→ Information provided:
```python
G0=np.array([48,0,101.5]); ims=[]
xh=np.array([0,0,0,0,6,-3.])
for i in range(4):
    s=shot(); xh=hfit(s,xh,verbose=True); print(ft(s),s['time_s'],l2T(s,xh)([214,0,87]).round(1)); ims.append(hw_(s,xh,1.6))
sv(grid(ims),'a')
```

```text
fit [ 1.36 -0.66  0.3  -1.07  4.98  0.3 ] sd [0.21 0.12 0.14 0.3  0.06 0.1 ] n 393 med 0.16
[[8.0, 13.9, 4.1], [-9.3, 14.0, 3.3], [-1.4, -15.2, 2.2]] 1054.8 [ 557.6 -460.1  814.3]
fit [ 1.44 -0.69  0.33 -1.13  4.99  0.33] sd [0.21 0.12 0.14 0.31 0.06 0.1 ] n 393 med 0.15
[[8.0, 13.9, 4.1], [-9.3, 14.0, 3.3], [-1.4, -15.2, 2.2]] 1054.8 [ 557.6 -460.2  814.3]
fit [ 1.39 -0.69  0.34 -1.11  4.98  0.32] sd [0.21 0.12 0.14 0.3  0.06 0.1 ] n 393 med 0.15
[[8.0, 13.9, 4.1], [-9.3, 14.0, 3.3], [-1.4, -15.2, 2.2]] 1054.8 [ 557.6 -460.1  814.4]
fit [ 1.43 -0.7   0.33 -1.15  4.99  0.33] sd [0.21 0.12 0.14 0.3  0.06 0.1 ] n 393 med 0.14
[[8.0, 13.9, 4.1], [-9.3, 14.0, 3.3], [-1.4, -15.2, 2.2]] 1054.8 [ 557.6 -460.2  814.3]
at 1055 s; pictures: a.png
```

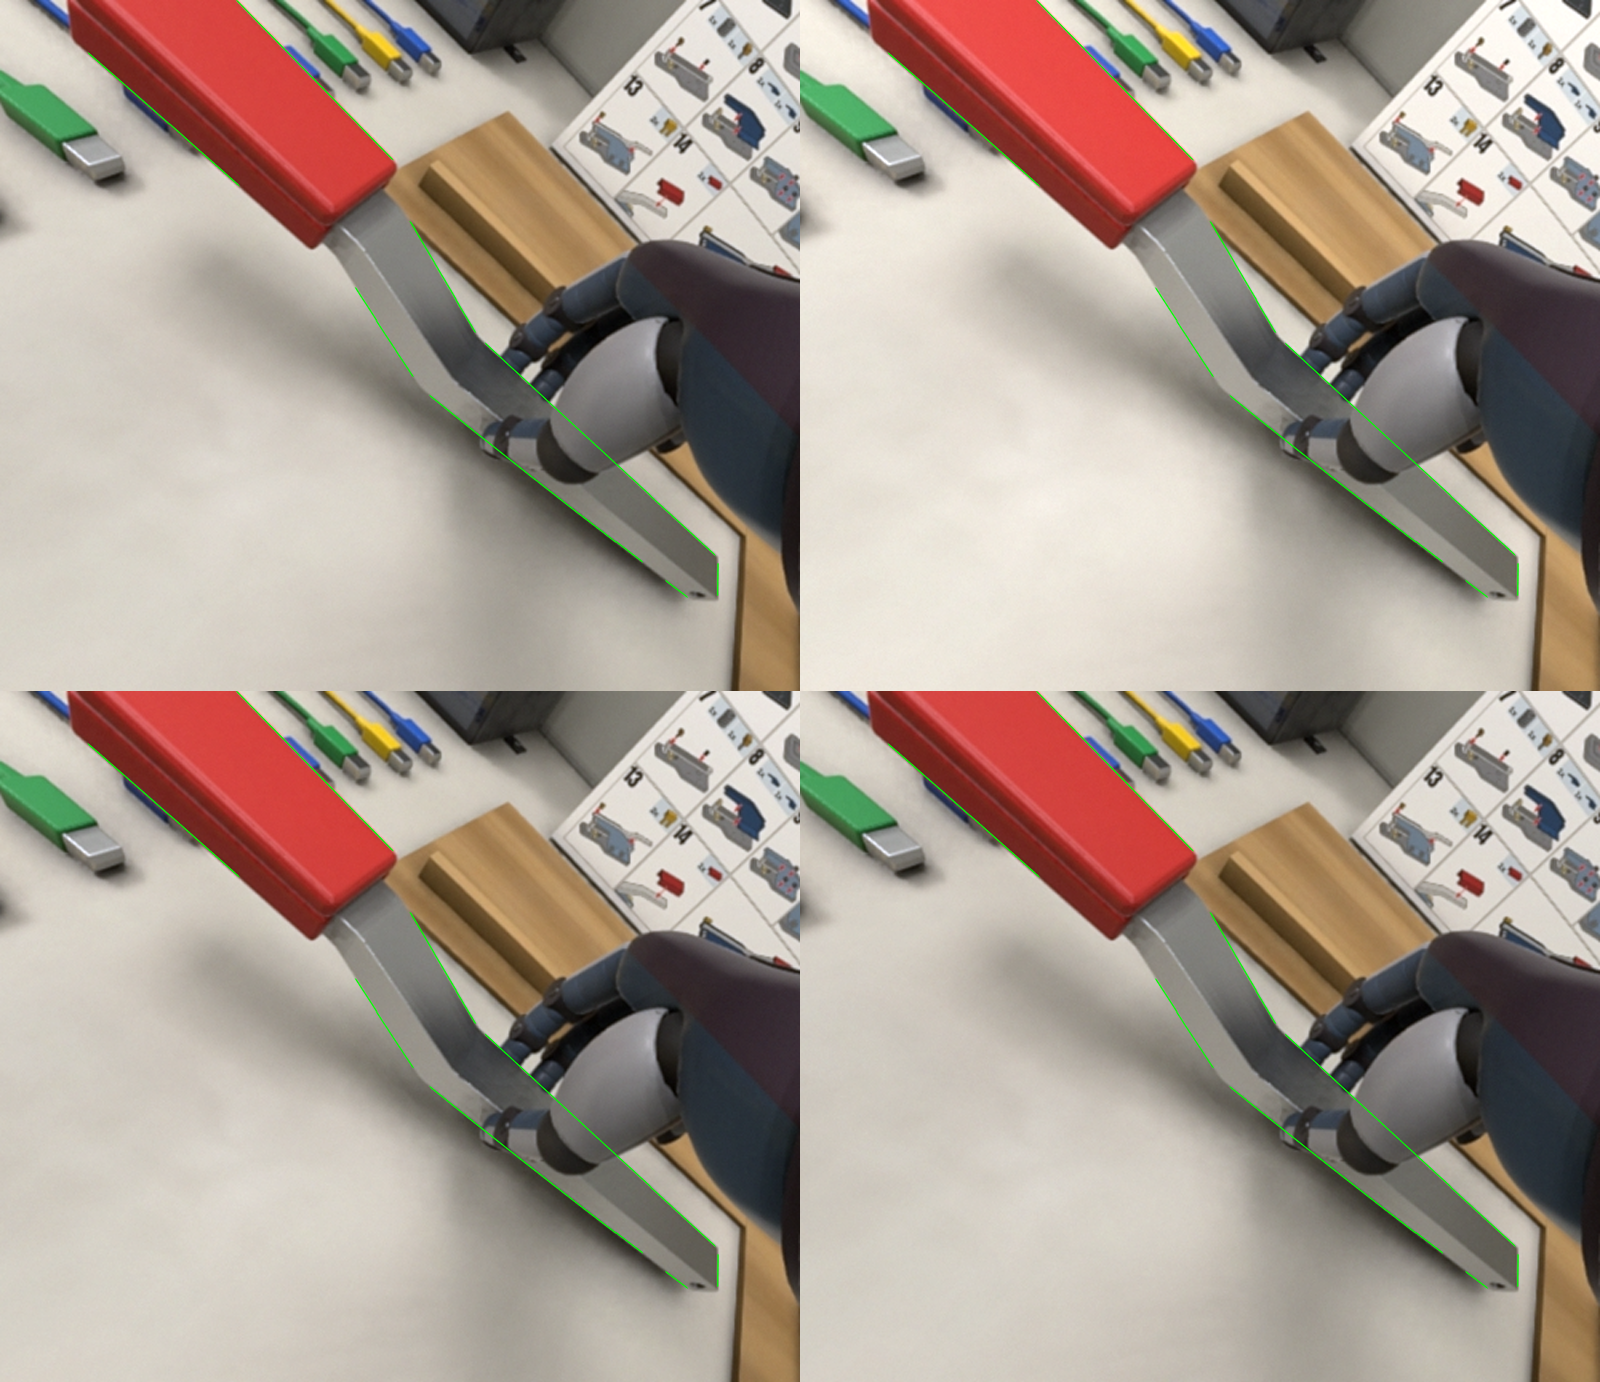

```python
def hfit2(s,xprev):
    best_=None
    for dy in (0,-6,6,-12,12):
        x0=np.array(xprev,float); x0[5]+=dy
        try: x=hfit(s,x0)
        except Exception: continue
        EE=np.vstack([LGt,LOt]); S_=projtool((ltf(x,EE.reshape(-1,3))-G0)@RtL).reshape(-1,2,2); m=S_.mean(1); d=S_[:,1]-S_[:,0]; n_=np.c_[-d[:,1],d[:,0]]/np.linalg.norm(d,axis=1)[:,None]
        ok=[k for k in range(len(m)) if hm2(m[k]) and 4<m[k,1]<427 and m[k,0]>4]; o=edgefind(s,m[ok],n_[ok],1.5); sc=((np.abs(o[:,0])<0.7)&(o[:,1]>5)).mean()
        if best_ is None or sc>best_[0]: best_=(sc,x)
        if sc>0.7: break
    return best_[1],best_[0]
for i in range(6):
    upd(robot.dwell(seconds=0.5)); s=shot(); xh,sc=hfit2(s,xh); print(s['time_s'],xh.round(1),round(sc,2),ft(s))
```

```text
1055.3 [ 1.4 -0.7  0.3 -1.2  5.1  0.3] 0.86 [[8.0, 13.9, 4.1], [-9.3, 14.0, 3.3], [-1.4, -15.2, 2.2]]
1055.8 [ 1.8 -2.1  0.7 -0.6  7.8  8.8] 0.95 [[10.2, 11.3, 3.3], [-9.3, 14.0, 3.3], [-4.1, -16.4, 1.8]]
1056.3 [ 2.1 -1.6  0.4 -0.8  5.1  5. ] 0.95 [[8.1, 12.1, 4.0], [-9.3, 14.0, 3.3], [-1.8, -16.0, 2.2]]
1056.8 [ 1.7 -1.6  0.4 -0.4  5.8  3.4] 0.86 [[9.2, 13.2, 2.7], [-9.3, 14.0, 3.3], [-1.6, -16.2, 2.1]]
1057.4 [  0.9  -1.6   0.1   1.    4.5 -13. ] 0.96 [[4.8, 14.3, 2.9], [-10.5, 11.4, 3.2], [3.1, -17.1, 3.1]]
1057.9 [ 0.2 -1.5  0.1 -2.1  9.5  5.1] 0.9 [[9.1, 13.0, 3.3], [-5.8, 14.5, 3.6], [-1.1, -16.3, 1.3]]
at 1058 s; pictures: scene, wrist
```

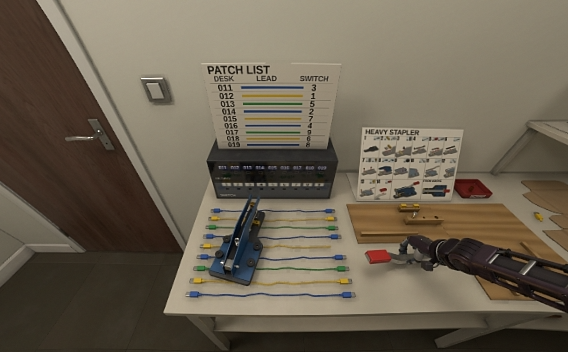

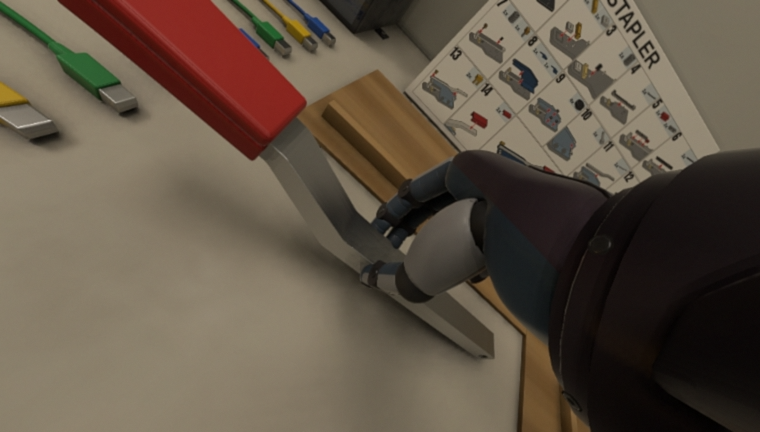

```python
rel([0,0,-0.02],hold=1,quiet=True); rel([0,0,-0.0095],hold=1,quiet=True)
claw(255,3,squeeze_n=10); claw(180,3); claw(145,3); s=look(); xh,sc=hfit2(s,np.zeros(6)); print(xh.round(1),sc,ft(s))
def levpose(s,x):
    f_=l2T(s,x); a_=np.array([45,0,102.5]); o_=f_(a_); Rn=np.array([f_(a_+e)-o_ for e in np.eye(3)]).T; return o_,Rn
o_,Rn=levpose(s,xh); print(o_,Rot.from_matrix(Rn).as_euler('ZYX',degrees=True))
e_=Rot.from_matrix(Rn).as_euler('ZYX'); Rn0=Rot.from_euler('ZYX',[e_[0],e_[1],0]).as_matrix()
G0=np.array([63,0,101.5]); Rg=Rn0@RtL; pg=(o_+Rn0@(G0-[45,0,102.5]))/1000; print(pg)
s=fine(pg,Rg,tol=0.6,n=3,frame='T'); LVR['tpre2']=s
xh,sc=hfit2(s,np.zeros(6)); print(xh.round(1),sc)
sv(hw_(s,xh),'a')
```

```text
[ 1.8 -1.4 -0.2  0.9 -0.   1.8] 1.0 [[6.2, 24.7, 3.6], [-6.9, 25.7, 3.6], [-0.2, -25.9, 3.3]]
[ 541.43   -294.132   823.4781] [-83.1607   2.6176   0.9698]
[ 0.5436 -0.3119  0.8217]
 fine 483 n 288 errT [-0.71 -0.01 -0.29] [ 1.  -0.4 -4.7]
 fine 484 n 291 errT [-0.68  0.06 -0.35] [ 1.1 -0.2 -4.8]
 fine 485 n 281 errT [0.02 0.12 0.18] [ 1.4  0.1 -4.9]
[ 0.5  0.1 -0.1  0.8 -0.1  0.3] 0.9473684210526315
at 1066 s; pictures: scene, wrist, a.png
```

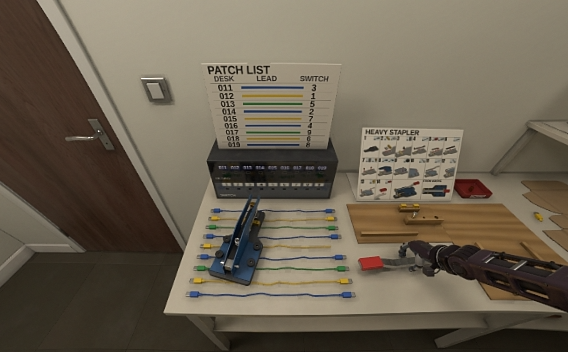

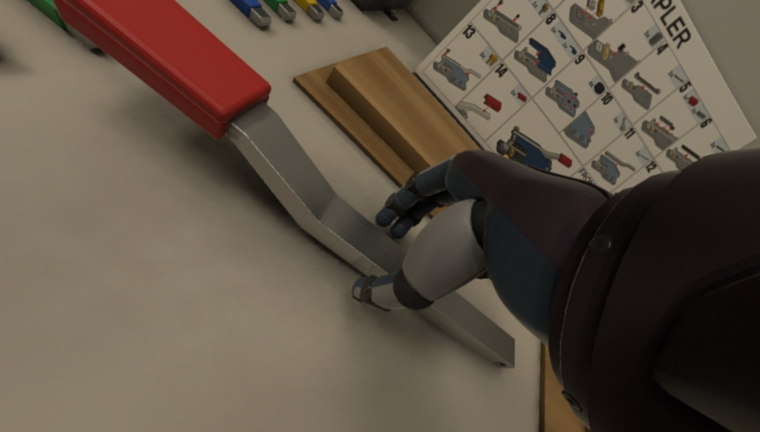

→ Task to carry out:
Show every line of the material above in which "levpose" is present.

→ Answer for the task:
def levpose(s,x):
o_,Rn=levpose(s,xh); print(o_,Rot.from_matrix(Rn).as_euler('ZYX',degrees=True))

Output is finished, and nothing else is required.